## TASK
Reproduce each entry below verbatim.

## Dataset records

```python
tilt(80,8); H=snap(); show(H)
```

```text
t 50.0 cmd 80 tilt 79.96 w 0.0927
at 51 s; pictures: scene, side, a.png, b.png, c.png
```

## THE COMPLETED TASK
```python
tilt(80,8); H=snap(); show(H)
```

```text
t 50.0 cmd 80 tilt 79.96 w 0.0927
at 51 s; pictures: scene, side, a.png, b.png, c.png
```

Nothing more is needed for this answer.